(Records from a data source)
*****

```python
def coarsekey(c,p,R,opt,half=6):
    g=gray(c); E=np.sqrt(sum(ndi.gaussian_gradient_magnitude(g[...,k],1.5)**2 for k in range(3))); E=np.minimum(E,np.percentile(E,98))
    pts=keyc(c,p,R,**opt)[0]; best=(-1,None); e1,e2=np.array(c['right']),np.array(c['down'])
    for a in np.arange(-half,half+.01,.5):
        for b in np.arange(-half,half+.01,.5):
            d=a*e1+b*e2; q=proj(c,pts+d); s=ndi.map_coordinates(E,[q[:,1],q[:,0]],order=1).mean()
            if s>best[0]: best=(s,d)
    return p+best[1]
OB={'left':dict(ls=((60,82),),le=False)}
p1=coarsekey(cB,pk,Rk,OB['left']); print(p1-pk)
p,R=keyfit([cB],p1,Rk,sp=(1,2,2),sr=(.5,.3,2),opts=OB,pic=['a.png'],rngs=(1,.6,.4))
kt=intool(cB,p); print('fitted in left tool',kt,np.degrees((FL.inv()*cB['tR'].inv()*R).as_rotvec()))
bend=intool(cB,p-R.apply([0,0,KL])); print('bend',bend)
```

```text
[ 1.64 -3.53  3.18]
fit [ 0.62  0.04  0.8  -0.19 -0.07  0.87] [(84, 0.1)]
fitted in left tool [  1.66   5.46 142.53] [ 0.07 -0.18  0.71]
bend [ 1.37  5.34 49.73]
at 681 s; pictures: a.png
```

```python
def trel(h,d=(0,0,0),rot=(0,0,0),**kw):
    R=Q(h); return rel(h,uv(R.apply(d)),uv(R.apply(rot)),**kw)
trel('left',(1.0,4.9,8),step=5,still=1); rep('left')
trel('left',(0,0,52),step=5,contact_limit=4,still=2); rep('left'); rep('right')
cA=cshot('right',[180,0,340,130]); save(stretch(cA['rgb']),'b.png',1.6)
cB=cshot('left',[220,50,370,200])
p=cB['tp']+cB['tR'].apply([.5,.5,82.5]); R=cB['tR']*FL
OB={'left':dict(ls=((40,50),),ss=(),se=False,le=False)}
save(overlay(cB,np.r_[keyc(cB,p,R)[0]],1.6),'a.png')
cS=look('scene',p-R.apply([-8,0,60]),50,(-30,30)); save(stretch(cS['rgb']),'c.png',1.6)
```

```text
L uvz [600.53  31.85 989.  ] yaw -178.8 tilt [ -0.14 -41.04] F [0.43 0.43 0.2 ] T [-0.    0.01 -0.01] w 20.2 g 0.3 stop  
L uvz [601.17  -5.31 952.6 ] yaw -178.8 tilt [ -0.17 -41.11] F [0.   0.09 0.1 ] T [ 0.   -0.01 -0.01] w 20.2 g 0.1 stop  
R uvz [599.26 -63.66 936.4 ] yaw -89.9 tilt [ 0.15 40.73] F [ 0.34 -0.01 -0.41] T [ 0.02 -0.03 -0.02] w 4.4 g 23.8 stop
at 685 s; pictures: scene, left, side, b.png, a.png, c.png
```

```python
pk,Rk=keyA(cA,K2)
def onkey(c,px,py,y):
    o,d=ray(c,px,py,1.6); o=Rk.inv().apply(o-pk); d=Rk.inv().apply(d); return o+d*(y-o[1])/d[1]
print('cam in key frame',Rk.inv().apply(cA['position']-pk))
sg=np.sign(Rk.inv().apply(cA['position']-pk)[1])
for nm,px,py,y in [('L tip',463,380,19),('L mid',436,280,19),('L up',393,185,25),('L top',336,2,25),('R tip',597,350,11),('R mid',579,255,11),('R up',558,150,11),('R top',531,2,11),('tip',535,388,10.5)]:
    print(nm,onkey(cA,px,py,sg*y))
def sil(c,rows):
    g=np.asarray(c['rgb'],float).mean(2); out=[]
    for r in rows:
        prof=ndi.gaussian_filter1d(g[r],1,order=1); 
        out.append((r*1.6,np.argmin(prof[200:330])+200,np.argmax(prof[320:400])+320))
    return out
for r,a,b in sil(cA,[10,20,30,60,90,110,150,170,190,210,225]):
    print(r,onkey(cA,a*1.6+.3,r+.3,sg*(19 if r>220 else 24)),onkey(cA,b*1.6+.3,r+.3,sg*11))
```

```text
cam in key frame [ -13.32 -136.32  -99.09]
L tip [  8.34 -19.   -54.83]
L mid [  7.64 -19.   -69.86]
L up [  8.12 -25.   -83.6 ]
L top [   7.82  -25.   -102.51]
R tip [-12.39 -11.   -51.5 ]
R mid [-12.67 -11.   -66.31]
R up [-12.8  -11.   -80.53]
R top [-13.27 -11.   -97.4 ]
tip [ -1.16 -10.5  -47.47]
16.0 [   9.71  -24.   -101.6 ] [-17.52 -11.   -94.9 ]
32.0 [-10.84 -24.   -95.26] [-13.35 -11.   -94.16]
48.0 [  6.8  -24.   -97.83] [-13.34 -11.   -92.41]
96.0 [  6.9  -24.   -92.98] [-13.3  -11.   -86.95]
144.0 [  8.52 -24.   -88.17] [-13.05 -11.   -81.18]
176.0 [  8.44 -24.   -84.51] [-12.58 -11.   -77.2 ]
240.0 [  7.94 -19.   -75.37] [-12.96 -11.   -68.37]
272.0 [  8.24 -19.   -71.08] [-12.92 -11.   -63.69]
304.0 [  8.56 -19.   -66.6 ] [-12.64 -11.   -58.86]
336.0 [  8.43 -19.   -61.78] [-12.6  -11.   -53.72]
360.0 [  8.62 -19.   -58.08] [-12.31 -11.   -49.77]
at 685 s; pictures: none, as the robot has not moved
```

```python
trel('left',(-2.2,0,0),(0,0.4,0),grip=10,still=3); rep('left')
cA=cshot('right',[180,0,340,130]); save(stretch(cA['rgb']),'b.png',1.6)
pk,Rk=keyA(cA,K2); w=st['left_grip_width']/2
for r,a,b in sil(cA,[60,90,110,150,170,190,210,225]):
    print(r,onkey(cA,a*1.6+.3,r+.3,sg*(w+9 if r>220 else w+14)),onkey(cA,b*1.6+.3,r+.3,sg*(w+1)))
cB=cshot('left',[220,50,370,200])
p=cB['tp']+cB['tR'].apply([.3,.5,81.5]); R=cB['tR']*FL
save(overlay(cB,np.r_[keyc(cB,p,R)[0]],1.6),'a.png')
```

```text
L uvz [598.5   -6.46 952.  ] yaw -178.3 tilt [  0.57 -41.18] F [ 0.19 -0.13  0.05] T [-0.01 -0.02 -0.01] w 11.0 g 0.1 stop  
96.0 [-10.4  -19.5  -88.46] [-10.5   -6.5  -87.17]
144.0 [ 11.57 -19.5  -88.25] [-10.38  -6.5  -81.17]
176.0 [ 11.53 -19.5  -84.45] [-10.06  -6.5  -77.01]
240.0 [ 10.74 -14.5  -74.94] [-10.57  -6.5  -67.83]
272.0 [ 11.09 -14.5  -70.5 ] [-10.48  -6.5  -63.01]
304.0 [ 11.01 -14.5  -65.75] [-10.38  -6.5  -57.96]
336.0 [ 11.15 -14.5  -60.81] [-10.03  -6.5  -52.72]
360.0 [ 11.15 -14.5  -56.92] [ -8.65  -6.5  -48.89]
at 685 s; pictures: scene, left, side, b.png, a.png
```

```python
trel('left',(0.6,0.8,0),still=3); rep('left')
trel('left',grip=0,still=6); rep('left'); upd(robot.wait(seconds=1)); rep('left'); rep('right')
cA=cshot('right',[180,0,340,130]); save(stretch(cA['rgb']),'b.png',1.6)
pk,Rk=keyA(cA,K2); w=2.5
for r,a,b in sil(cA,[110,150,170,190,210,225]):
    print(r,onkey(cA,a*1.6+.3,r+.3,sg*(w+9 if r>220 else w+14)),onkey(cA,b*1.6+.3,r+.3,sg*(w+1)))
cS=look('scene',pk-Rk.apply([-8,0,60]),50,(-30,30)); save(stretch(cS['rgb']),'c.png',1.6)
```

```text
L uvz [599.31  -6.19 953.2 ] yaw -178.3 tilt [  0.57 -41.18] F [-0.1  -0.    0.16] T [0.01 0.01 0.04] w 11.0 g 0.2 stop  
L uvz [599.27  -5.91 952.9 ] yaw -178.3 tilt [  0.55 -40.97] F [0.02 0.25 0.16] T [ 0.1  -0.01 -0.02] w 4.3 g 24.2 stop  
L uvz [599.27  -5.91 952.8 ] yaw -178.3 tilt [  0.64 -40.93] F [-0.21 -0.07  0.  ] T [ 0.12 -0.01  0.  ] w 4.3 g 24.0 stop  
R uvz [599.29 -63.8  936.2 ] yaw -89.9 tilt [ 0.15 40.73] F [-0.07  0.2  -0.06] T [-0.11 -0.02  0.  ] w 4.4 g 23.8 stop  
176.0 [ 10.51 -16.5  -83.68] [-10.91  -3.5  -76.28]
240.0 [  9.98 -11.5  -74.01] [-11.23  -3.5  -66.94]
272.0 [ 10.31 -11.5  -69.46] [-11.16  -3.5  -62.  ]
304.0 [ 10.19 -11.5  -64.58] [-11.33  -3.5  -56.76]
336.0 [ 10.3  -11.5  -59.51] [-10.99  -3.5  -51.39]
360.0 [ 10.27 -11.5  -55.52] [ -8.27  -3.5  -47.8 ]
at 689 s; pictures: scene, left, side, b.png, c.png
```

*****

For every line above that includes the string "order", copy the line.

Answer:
            d=a*e1+b*e2; q=proj(c,pts+d); s=ndi.map_coordinates(E,[q[:,1],q[:,0]],order=1).mean()
        prof=ndi.gaussian_filter1d(g[r],1,order=1); 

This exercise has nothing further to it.